3.初恋終わる。だけど
さよなら会は、何人かの生徒達の演奏の後、ラストに僕とお姉さんは、連弾を無事終えた。
「ノーミスじゃん!」
「美和ちゃん上手だったよー!」
「颯君カッコイイ!」
皆、といっても今回集まったのは、夏休みもあって全員で6人くらいだ。でも皆はたくさん拍手をしてくれた。いつもなら曜日も時間もバラバラで、しかも子供達だけでなんてめったにないから参加できてよかった。
先生がお姉さんの背中をパシパシ叩く。
その顔はとても嬉しそうだ。
「よかったわよ!どうなるかと思っていたけど。特に美和ちゃんが」
「ですよね! 頑張りましたもん私! というか先生! ちょっとひどいっ!」
「褒めているのよ。颯くんも忙しいのに、よかったわ。途中美和ちゃんがテンポがずれそうになった時、上手くひっぱって立て直してあげたのは凄いわ」
「う~。確かに颯くんのお陰でミスしなかった! ありがとう! はい!」
「えっ」
お姉さんが椅子から降り楽譜を持つ僕に手を出してきた。
パチン
最初で最後のハイタッチは軽い音が鳴った。
「じゃあ、皆で向こうでお菓子食べましょうか。
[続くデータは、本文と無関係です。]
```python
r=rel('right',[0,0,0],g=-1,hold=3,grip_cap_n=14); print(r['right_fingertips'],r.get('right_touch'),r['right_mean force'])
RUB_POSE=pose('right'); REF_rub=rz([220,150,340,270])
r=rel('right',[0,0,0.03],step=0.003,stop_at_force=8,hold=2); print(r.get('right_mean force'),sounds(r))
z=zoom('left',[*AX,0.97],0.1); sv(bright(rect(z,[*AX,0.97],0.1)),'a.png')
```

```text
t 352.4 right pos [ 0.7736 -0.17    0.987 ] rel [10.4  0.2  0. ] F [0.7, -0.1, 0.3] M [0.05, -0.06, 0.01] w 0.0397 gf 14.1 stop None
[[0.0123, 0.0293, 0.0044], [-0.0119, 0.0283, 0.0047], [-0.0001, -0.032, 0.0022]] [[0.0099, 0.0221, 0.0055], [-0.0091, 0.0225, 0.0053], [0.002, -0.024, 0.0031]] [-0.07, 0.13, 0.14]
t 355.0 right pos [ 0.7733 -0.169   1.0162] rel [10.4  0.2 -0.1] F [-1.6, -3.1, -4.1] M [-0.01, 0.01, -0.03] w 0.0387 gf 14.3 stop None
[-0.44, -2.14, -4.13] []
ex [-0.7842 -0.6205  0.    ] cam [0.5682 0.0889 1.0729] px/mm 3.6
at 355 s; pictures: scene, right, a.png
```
今日は特別に豪華なのよ」
「わー嬉しい!」
「え~ケーキかなぁ」
「俺、ポテトチップス!」
「お菓子なんだろうね。颯くんもいこ!」
「…はい」
結局、僕は凄く悩んで考えたプレゼントをお姉さんに渡すのが精一杯だった。
こうして、あまりにも急に僕の初恋は終わった。
その日の夜ダイニングのテーブルの上に問題用紙を広げ勉強していた僕にお母さんが話しかけてきた。
「進まないんなら、もう今日はやめたら?」
「解いてるよ」
「でも、ずっと同じとこで止まっているみたいだけど」
「うるさいなぁ」
話しかけられるのが嫌でつい声が大きくなった。僕は、もう話したくなくてノートを閉じ紙をクリアファイルにいれ片付けて立ち上がった。その時にお母さんに一言いわれた。
「縁があれば、必ず会えるわよ」
コーヒーを飲みながらチョコレートを食べるお母さんは、いつもの、ふざけた顔じゃなかった。
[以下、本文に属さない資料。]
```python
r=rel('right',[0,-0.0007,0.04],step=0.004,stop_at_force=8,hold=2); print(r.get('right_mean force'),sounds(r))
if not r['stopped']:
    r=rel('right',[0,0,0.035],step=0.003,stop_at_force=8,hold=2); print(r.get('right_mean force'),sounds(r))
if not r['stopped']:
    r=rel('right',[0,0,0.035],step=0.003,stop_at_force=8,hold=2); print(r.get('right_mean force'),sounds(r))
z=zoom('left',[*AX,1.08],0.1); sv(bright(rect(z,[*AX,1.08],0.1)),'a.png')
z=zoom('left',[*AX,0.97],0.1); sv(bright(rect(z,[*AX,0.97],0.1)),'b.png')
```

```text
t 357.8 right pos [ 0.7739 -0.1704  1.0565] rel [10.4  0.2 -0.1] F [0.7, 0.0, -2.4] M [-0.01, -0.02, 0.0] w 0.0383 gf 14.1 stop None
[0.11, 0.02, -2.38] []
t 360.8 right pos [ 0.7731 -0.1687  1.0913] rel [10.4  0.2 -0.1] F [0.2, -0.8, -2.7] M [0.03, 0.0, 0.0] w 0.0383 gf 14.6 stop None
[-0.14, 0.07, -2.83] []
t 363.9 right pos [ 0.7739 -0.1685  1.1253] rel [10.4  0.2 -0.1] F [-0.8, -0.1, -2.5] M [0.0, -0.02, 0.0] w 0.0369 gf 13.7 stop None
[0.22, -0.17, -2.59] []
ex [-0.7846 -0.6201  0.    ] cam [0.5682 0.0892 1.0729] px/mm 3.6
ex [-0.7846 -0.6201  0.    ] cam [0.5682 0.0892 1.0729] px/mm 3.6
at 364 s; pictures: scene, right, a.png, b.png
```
大人の、なにもかもわかっているようなムカつくけど子供の僕には敵わない。そんな顔をしていた。
何故かまた、わからない悔しさを感じた。
あれから10年以上が過ぎた頃、大人と話す時だけ「僕」といっていたのが、いつからか「俺」「私」にかわり日々を忙しく生きている俺は、ある日、運命としかいいようのない出来事に遭遇した。